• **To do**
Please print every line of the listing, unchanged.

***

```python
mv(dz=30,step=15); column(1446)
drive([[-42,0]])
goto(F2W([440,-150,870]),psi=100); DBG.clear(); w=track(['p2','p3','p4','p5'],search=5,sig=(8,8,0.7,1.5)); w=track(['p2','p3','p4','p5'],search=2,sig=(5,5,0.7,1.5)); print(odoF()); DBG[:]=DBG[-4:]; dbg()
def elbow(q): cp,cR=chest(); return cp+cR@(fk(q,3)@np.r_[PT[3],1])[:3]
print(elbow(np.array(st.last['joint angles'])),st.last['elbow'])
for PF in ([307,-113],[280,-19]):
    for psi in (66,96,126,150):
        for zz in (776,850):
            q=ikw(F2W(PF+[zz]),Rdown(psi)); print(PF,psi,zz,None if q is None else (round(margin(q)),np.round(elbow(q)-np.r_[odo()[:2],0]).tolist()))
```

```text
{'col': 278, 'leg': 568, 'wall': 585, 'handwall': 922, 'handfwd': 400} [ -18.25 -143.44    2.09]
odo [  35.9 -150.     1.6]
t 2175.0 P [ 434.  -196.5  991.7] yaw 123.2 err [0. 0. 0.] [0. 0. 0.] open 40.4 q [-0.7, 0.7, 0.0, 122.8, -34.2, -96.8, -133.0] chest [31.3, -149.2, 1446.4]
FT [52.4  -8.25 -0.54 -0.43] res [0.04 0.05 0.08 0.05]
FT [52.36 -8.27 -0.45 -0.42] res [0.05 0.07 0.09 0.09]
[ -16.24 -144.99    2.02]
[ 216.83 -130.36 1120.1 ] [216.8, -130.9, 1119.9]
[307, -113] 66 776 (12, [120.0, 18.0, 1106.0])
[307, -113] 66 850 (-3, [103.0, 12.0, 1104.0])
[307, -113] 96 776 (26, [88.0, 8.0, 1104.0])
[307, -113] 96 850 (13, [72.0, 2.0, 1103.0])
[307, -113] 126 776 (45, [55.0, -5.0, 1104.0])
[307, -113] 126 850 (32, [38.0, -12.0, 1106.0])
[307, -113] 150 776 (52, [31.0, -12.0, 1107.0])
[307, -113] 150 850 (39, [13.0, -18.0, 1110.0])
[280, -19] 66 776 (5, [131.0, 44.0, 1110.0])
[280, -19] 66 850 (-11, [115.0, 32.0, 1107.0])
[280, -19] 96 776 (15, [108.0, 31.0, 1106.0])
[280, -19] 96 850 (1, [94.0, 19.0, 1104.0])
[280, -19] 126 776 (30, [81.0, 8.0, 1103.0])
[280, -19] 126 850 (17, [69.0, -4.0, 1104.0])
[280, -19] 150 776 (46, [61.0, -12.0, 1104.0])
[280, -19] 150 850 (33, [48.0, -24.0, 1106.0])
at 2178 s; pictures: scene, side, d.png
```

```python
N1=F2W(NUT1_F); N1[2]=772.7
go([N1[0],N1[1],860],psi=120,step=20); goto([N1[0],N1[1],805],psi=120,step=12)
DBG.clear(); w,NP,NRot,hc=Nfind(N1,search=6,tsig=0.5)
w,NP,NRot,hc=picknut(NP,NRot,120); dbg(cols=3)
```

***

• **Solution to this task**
```python
mv(dz=30,step=15); column(1446)
drive([[-42,0]])
goto(F2W([440,-150,870]),psi=100); DBG.clear(); w=track(['p2','p3','p4','p5'],search=5,sig=(8,8,0.7,1.5)); w=track(['p2','p3','p4','p5'],search=2,sig=(5,5,0.7,1.5)); print(odoF()); DBG[:]=DBG[-4:]; dbg()
def elbow(q): cp,cR=chest(); return cp+cR@(fk(q,3)@np.r_[PT[3],1])[:3]
print(elbow(np.array(st.last['joint angles'])),st.last['elbow'])
for PF in ([307,-113],[280,-19]):
    for psi in (66,96,126,150):
        for zz in (776,850):
            q=ikw(F2W(PF+[zz]),Rdown(psi)); print(PF,psi,zz,None if q is None else (round(margin(q)),np.round(elbow(q)-np.r_[odo()[:2],0]).tolist()))
```

```text
{'col': 278, 'leg': 568, 'wall': 585, 'handwall': 922, 'handfwd': 400} [ -18.25 -143.44    2.09]
odo [  35.9 -150.     1.6]
t 2175.0 P [ 434.  -196.5  991.7] yaw 123.2 err [0. 0. 0.] [0. 0. 0.] open 40.4 q [-0.7, 0.7, 0.0, 122.8, -34.2, -96.8, -133.0] chest [31.3, -149.2, 1446.4]
FT [52.4  -8.25 -0.54 -0.43] res [0.04 0.05 0.08 0.05]
FT [52.36 -8.27 -0.45 -0.42] res [0.05 0.07 0.09 0.09]
[ -16.24 -144.99    2.02]
[ 216.83 -130.36 1120.1 ] [216.8, -130.9, 1119.9]
[307, -113] 66 776 (12, [120.0, 18.0, 1106.0])
[307, -113] 66 850 (-3, [103.0, 12.0, 1104.0])
[307, -113] 96 776 (26, [88.0, 8.0, 1104.0])
[307, -113] 96 850 (13, [72.0, 2.0, 1103.0])
[307, -113] 126 776 (45, [55.0, -5.0, 1104.0])
[307, -113] 126 850 (32, [38.0, -12.0, 1106.0])
[307, -113] 150 776 (52, [31.0, -12.0, 1107.0])
[307, -113] 150 850 (39, [13.0, -18.0, 1110.0])
[280, -19] 66 776 (5, [131.0, 44.0, 1110.0])
[280, -19] 66 850 (-11, [115.0, 32.0, 1107.0])
[280, -19] 96 776 (15, [108.0, 31.0, 1106.0])
[280, -19] 96 850 (1, [94.0, 19.0, 1104.0])
[280, -19] 126 776 (30, [81.0, 8.0, 1103.0])
[280, -19] 126 850 (17, [69.0, -4.0, 1104.0])
[280, -19] 150 776 (46, [61.0, -12.0, 1104.0])
[280, -19] 150 850 (33, [48.0, -24.0, 1106.0])
at 2178 s; pictures: scene, side, d.png
```

```python
N1=F2W(NUT1_F); N1[2]=772.7
go([N1[0],N1[1],860],psi=120,step=20); goto([N1[0],N1[1],805],psi=120,step=12)
DBG.clear(); w,NP,NRot,hc=Nfind(N1,search=6,tsig=0.5)
w,NP,NRot,hc=picknut(NP,NRot,120); dbg(cols=3)
```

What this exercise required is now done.